Wherein R "is a moiety having the structure &lt; RTI ID = 0.0 &gt; (VII)

Moisture with structure (VIII) below:

Moisture with the following structure (IX):

or
Substituted or unsubstituted thiazine ring or piperidine ring, wherein R ₁₅ comprises hydrogen or hydroxyl; u is an integer from 1 to 2, v, x and y are independently integers from 1 to 10; R ₁₆ and R ₁₇ are independently selected from hydrogen and a carbonyl moiety, provided that when R ₁₆ and R ₁₇ are carbonyl moieties, the carbonyl moiety is shared with the carbon of the vinyl group of formula (VI) Bond, which forms a covalent bond with the carbon of the vinyl group to replace the hydrogen to form a 5-membered heterocyclic ring. The process of claim 1, wherein the amine has the formula (I)

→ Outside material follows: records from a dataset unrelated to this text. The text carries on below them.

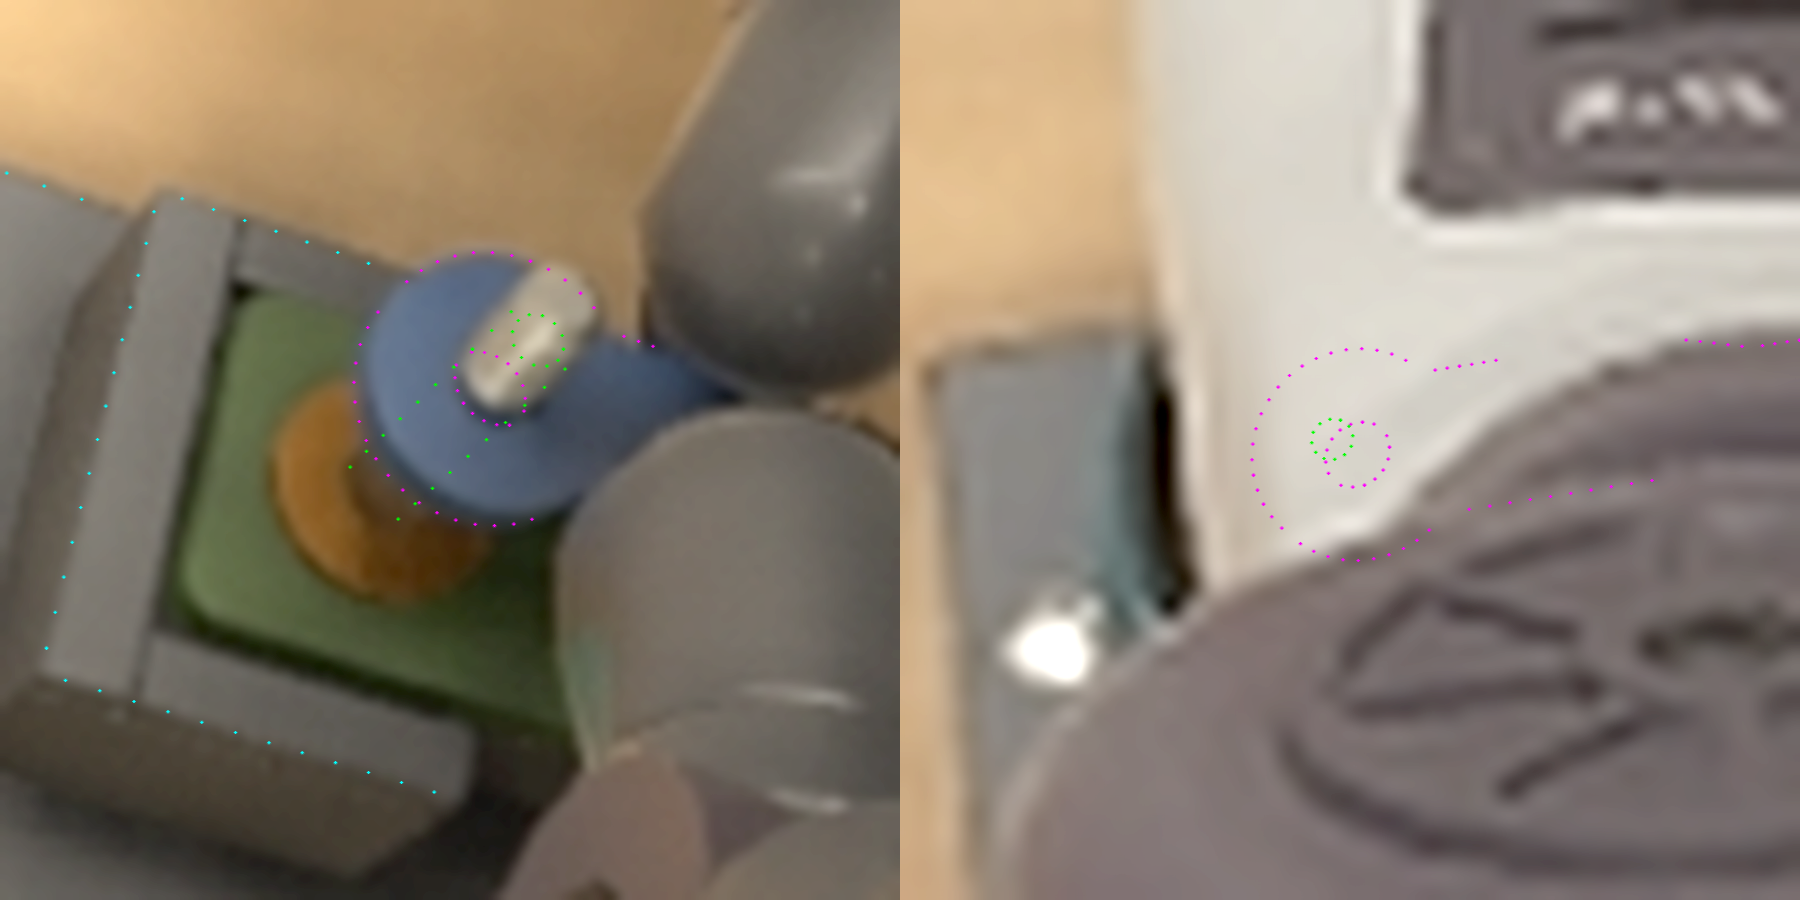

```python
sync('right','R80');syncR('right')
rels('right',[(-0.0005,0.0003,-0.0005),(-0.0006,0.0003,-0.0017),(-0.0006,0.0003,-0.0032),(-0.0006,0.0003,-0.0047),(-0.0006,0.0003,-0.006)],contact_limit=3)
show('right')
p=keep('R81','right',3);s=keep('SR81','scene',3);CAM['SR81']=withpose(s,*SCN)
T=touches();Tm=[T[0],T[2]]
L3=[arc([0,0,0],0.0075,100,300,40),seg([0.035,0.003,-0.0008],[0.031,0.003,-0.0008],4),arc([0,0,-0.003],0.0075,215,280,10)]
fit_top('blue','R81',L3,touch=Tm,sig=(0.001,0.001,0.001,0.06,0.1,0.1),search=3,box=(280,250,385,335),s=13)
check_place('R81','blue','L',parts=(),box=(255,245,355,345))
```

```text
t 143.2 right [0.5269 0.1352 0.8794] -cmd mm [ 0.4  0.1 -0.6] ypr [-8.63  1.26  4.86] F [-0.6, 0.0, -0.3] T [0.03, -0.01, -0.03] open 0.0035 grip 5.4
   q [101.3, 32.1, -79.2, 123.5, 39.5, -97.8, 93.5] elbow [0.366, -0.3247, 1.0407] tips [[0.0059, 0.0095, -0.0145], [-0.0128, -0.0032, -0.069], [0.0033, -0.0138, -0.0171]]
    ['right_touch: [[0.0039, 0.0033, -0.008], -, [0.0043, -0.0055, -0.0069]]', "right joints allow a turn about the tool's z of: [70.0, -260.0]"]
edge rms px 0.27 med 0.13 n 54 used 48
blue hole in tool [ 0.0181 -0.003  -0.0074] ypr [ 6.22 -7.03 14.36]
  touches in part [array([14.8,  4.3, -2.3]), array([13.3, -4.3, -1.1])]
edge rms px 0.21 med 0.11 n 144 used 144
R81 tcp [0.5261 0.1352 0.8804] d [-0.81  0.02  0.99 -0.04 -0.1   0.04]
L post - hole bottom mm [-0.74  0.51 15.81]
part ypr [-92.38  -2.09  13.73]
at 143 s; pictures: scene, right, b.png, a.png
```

Wherein R 'is hydrogen, R is H ₂ N- (CH ₂ ) _m -, and m is an integer of 2 to 3. The process of claim 1, wherein the amine has the formula (I)

Wherein R 'is hydrogen and R is a moiety (II)

Wherein R ₁ to R ₆ are hydrogen, n is an integer of 2 to 5, and p is an integer of 1 to 5. The process of claim 1, wherein the amine has the formula (I)

Wherein R 'is hydrogen and R is a moiety (III)

Wherein n is an integer of 2 to 5 and p is an integer of 1 to 5. The process of claim 1, wherein the amine has the formula (II) a:

. The process of claim 1, wherein the amine has the formula (IV) a:

Wherein r, s and t are independently a number from 1 to 10; The electrochemical cell of claim 1, wherein the compound is present in an amount of from about 0.01 ppm to about 1000 ppm. The electrochemical cell of claim 1, further comprising a source of one or more tin ions. a) providing a substrate;
b) impregnating the substrate with the electroplating bath of claim 1;
c) applying a current to the substrate and the electroplating bath; And
d) electroplating copper on the substrate
&Lt; / RTI &gt; 9. The method of claim 8, wherein the substrate comprises at least one of a through hole and a blind via.